My generation wanted to raise their children without fear. We did not do the hellfire and brimstone with them. Sin was there from the very beginning of our lives. We didn’t want that for our children.

We moved to Tralee in 1980. Kerry is home now, really. I did secretarial work, then substitute teaching and part-time teaching. I taught adult literacy and did some work with Radio Kerry and taught night classes in creative writing and English literature. I’ve had some stories published, and I want to write more. At the moment I’m learning the harp.

I do have faith. The crisis in the church about sexual abuse didn’t impact on my faith at all, because faith is a great deal bigger than that. I saw the wickedness of what happened, and the denial, but, if you go back through the church’s history, it has always been dealing with one crisis after another. The denial and cover-up of what happened in Ireland was the worst, but it didn’t surprise me. An institution will always try and protect itself.

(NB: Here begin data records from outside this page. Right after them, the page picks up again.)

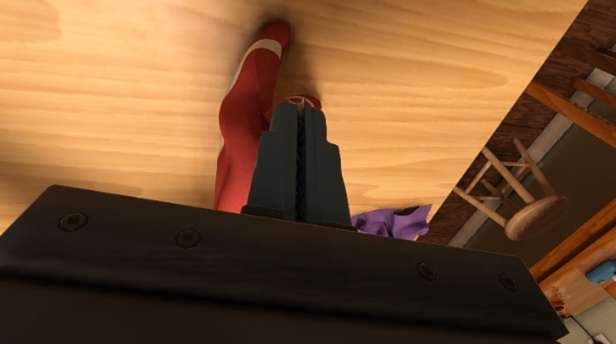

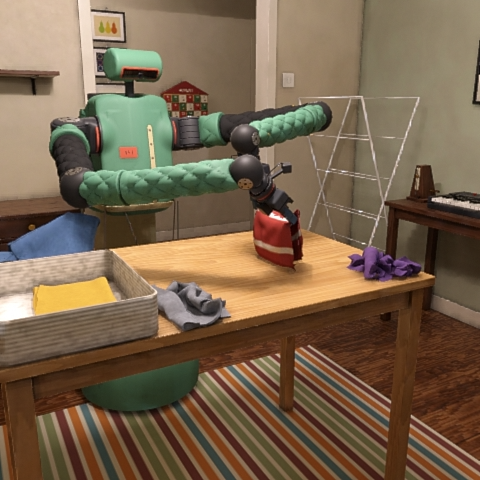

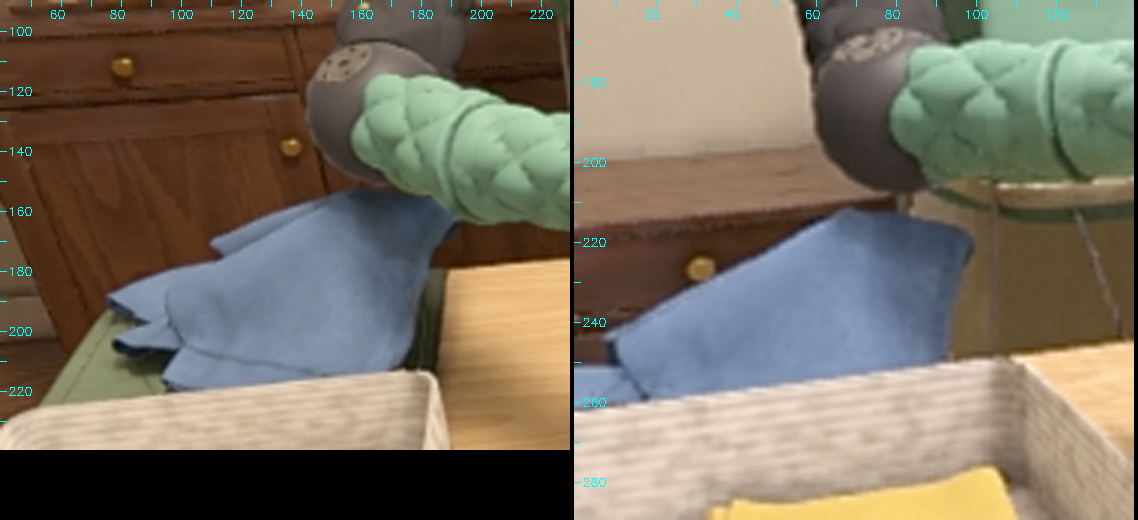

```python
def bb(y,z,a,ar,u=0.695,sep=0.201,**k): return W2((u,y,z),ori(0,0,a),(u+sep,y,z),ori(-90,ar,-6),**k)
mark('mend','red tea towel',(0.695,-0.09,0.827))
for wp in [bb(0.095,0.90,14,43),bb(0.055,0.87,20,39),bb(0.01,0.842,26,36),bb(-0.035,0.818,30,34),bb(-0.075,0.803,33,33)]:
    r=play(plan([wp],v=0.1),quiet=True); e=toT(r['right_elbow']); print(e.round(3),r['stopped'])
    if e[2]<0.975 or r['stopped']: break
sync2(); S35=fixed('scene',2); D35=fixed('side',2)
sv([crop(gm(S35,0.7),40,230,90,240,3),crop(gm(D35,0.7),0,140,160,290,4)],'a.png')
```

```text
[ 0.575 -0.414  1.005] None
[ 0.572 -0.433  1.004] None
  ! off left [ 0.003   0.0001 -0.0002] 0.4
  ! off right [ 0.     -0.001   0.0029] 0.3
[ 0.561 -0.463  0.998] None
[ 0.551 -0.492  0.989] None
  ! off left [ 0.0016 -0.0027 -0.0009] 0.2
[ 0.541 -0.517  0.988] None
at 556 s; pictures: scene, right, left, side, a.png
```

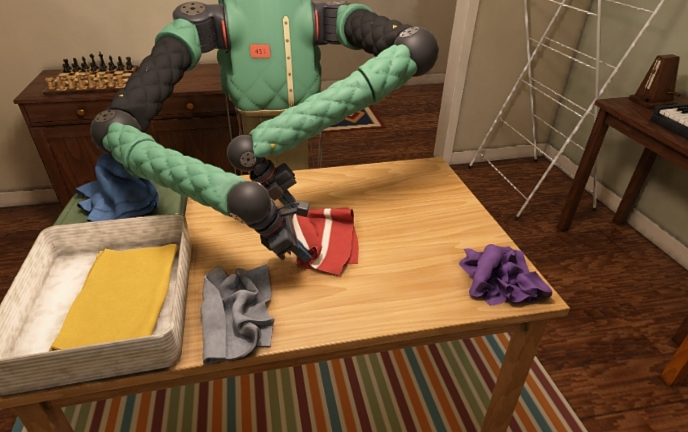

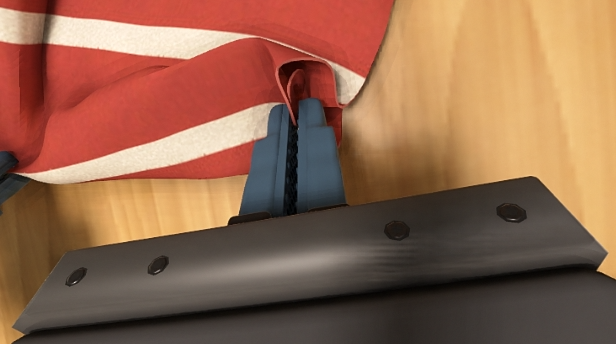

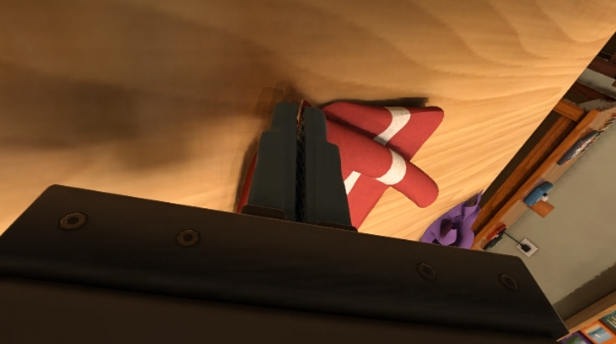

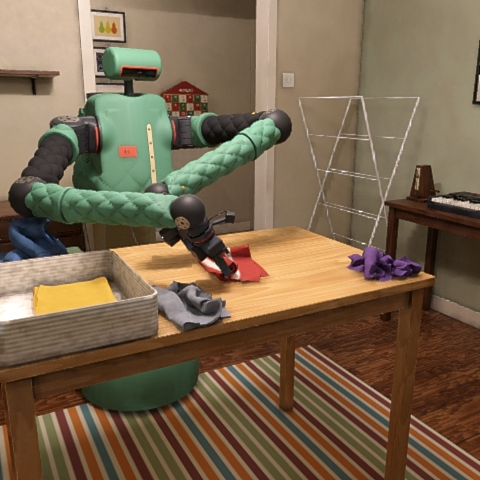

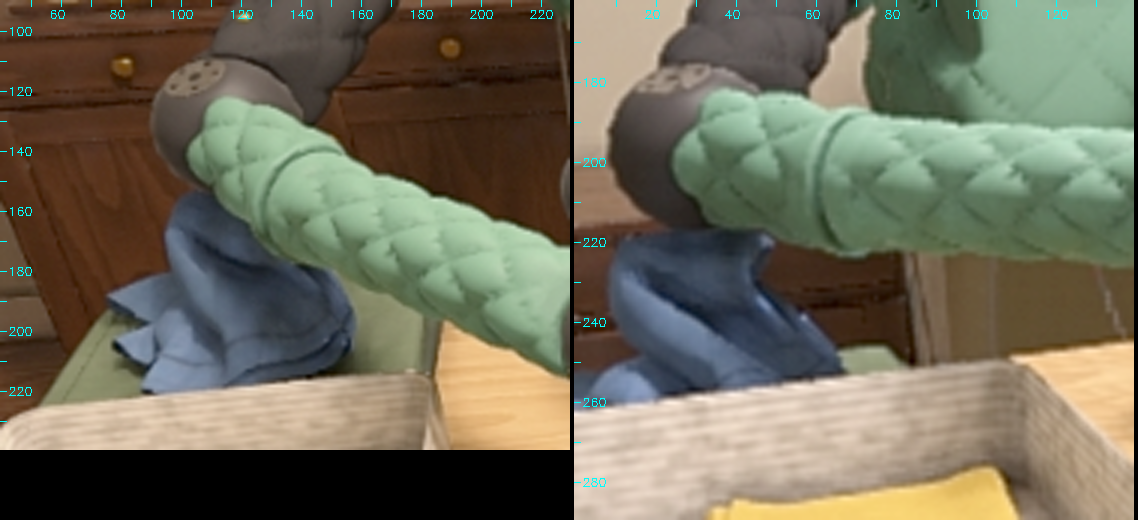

Once you reach your mid 60s you have to be aware of your health and the future, especially when your three children are all living abroad. My children are in Manchester, Berlin and Los Angeles. I don’t feel sorry for myself that they are living abroad, but old age is facing all of us. We are living longer lives, and healthcare has improved.

I really don’t like the prospect of maybe going into a nursing home, or getting arthritis or Alzheimer’s. That bothers me.

It took me a very, very long time to learn that I can’t change the world. Kindness is all. And pragmatism. Beyond a reasonable provision we cannot worry too much about tomorrow. The sudden death of my father taught me that. I’ve always loved life. I’ve always been glad that I’m alive.